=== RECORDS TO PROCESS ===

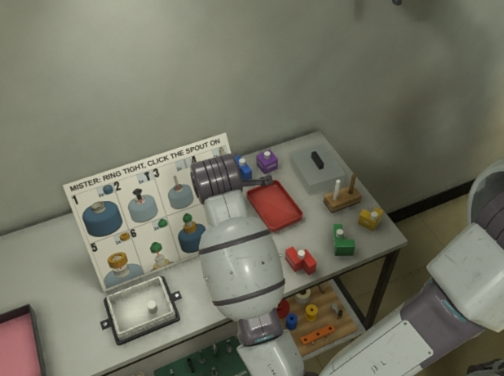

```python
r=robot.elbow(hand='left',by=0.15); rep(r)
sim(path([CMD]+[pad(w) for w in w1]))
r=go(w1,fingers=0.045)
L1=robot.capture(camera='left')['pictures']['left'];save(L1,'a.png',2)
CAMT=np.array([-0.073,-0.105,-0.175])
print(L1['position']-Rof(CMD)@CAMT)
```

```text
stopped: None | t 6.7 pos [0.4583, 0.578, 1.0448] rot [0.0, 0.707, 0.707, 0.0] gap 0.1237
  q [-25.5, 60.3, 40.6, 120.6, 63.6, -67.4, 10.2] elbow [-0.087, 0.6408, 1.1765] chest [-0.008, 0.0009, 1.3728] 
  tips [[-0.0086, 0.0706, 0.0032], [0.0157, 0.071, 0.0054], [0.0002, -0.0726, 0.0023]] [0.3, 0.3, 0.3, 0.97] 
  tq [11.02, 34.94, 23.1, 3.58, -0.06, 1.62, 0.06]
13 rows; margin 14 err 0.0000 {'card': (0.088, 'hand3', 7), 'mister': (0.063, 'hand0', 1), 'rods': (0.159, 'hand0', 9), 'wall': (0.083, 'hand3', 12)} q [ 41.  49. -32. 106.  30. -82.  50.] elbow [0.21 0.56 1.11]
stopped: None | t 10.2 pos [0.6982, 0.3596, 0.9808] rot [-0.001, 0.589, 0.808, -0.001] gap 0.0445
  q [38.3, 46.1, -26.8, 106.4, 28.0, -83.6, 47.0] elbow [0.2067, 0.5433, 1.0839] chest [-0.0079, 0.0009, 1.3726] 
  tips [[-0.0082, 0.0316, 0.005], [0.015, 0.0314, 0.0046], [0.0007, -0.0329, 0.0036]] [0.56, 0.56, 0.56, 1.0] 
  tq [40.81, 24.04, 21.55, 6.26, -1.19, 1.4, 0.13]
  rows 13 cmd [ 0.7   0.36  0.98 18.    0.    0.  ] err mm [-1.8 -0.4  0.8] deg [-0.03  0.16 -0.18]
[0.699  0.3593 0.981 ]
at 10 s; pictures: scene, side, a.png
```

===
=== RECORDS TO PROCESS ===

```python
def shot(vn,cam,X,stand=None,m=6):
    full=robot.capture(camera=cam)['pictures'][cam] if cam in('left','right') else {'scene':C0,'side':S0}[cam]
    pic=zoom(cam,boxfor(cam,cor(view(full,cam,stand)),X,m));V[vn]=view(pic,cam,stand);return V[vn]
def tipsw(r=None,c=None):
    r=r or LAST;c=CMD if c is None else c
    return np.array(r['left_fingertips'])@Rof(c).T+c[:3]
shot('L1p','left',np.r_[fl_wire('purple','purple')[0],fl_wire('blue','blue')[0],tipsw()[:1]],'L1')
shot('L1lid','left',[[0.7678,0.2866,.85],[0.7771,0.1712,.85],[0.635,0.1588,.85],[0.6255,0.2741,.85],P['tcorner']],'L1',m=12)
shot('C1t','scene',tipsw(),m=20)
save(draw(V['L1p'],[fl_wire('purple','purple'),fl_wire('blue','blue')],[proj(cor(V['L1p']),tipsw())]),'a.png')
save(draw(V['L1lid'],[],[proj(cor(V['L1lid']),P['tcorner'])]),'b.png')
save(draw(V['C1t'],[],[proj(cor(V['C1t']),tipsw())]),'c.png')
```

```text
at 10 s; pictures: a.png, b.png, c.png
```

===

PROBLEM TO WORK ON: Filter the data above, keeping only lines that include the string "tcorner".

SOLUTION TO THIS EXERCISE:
shot('L1lid','left',[[0.7678,0.2866,.85],[0.7771,0.1712,.85],[0.635,0.1588,.85],[0.6255,0.2741,.85],P['tcorner']],'L1',m=12)
save(draw(V['L1lid'],[],[proj(cor(V['L1lid']),P['tcorner'])]),'b.png')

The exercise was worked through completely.